Out of panic and ideology, President Bush squandered America's position
of moral and political leadership, swept aside international institutions and
treaties, sullied America's global image, and trampled on the constitutional
pillars that have supported our democracy through the most terrifying and
challenging times. These policies have fed the world's anger and alienation and
have not made any of us safer.

In the years since 9/11, we have seen American soldiers abuse, sexually
humiliate, torment and murder prisoners in Afghanistan and Iraq. A few have been
punished, but their leaders have never been called to account. We have seen
mercenaries gun down Iraqi civilians with no fear of prosecution. We have seen
the president, sworn to defend the Constitution, turn his powers on his own
citizens, authorizing the intelligence agencies to spy on Americans, wiretapping
phones and intercepting international e-mail messages without a warrant.

We have read accounts of how the government's top lawyers huddled in
secret after the attacks in New York and Washington and plotted ways to
circumvent the Geneva Conventions — and both American and international law — to hold anyone the president chose indefinitely without charges or judicial
review.

Those same lawyers then twisted other laws beyond recognition to allow
Mr. Bush to turn intelligence agents into torturers, to force doctors to
abdicate their professional oaths and responsibilities to prepare prisoners for
abuse, and then to monitor the torment to make sure it didn't go just a bit too
far and actually kill them.

The White House used the fear of terrorism and the sense of national
unity to ram laws through Congress that gave law-enforcement agencies far more
power than they truly needed to respond to the threat — and at the same time
fulfilled the imperial fantasies of Vice President Dick Cheney and others
determined to use the tragedy of 9/11 to arrogate as much power as they
could.

Hundreds of men, swept up on the battlefields of Afghanistan and Iraq,
were thrown into a prison in Guantánamo Bay, Cuba, so that the White House could
claim they were beyond the reach of American laws. Prisoners are held there with
no hope of real justice, only the chance to face a kangaroo court where evidence
and the names of their accusers are kept secret, and where they are not
permitted to talk about the abuse they have suffered at the hands of American
jailers.

In other foreign lands, the C.I.A. set up secret jails where "high-value detainees" were subjected to ever more barbaric acts, including simulated drowning. These crimes were videotaped, so that "experts" could watch them, and then the videotapes were destroyed, after consultation with the White House, in the hope that Americans would never know.
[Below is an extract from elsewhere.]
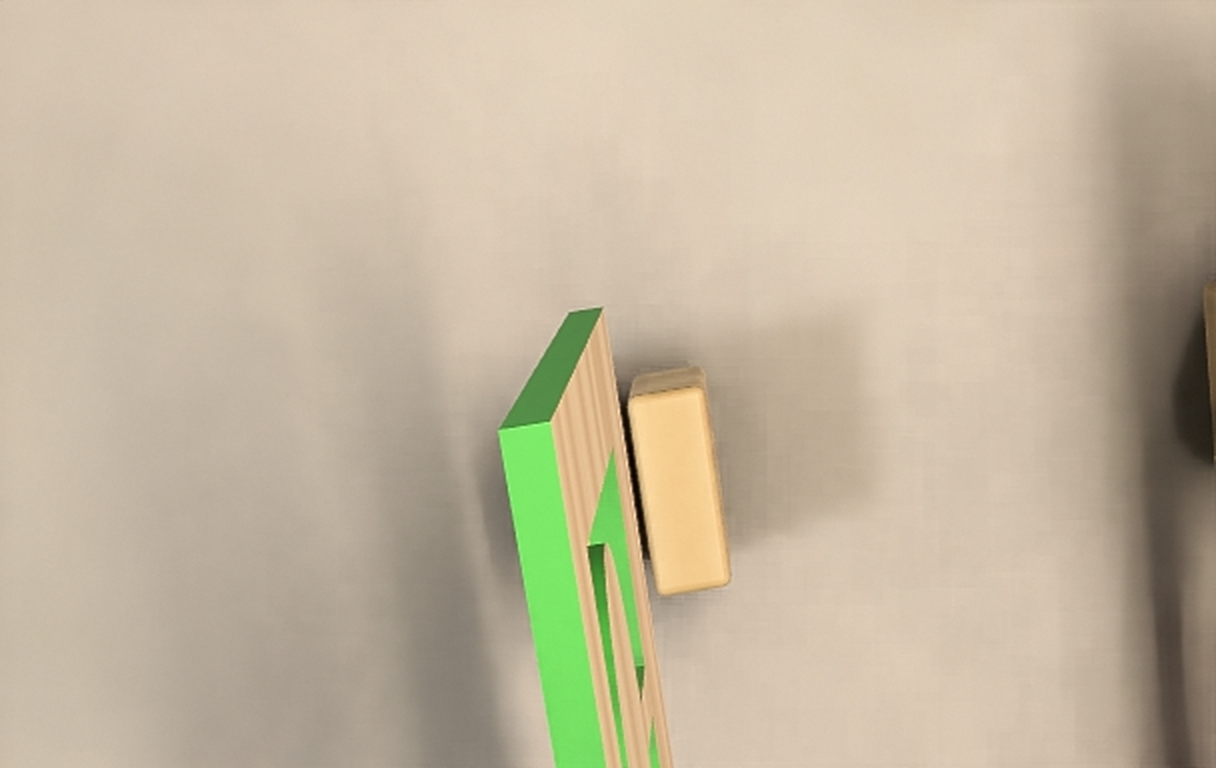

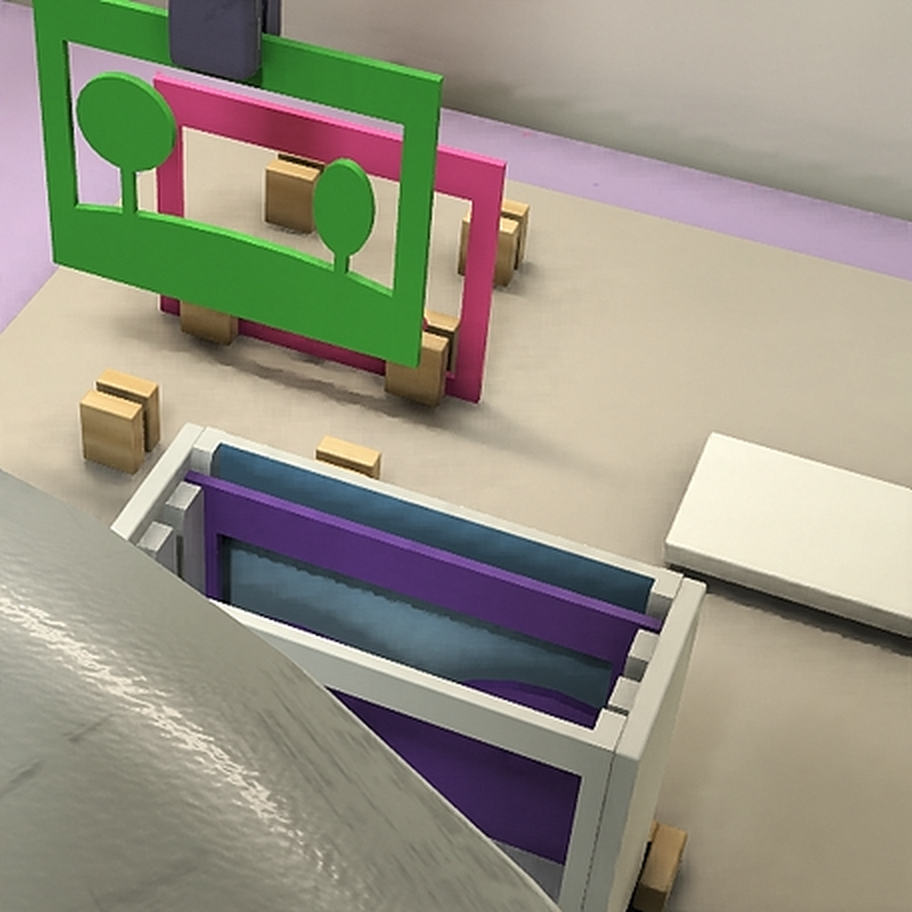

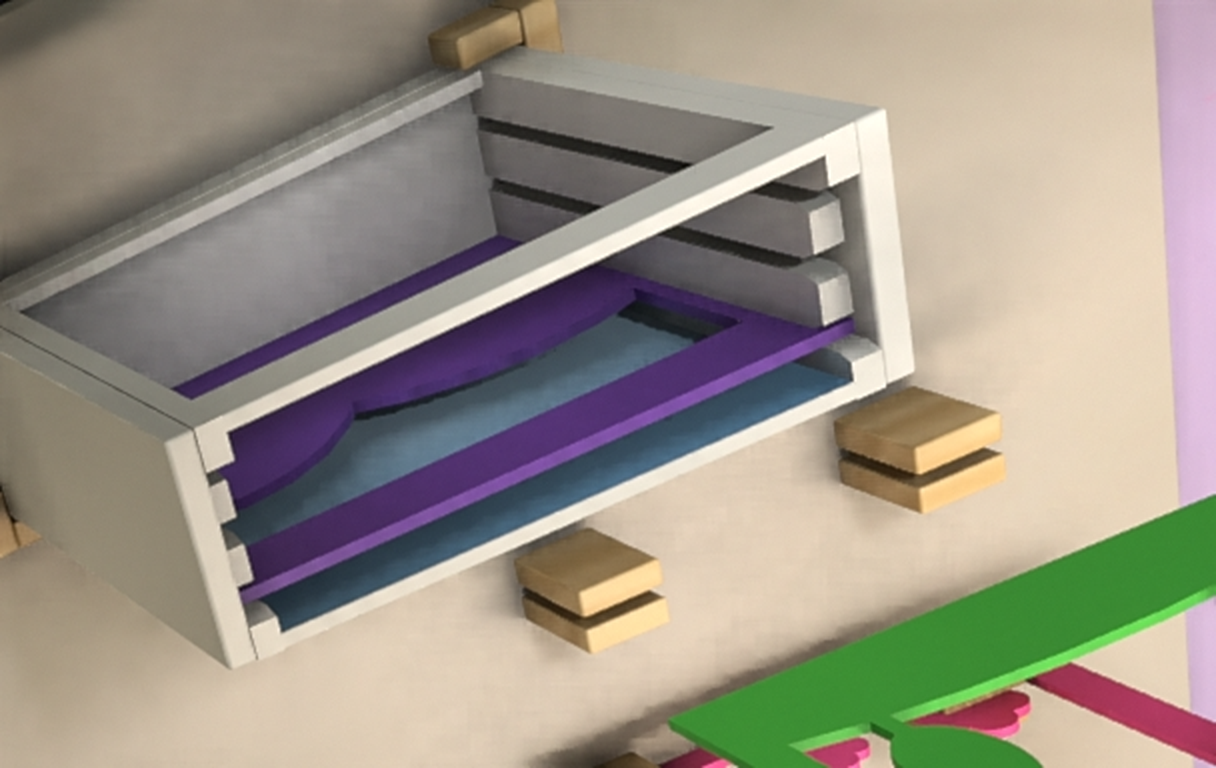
The C.I.A. contracted out its inhumanity to nations with no respect for life or law, sending prisoners — some of them innocents kidnapped on street corners and in airports — to be tortured into making false confessions, or until it was clear they had nothing to say and so were let go without any apology or hope of redress.
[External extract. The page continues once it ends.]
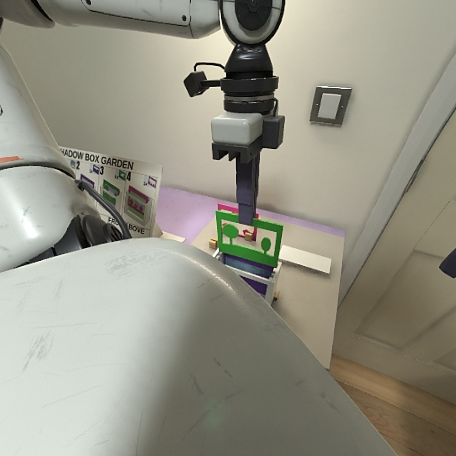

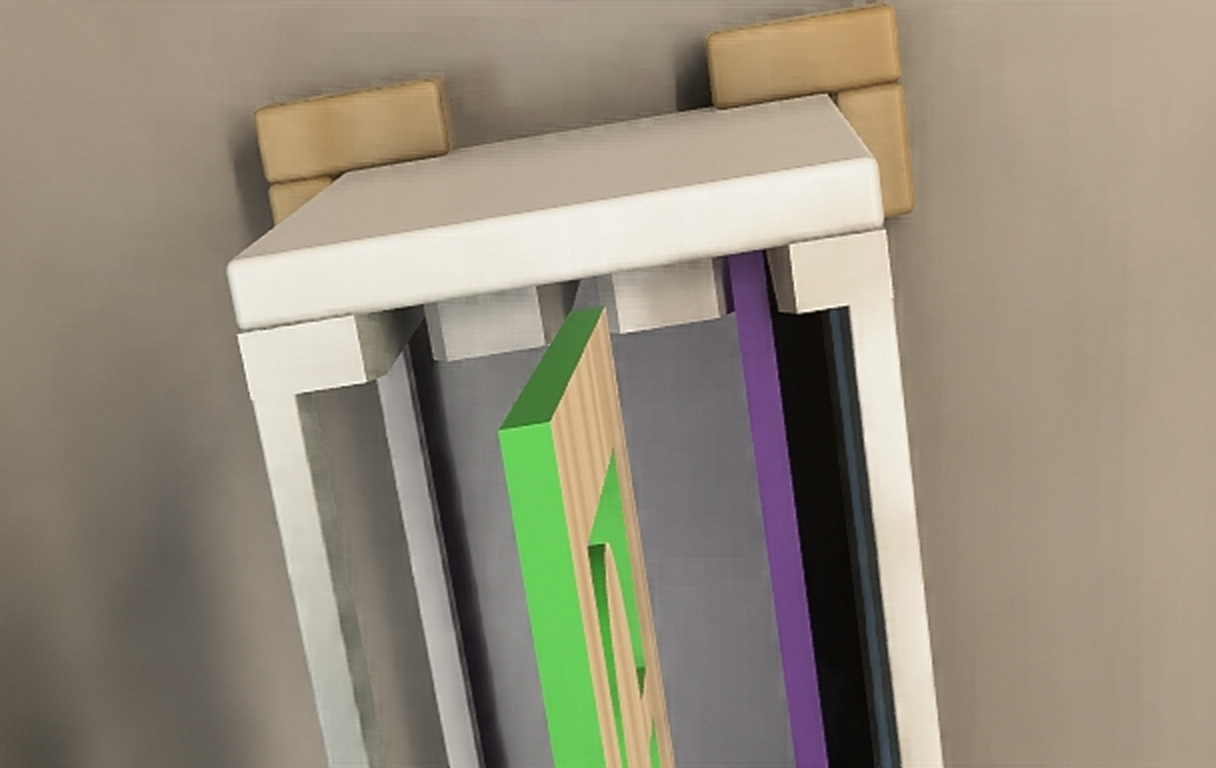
These are not the only shocking abuses of President Bush's two terms in office, made in the name of fighting terrorism. There is much more — so much that the next president will have a full agenda simply discovering all the wrongs that have been done and then righting them.

We can only hope that this time, unlike 2004, American voters will have the wisdom to grant the awesome powers of the presidency to someone who has the integrity, principle and decency to use them honorably. Then when we look in the mirror as a nation, we will see, once again, the reflection of the United States of America.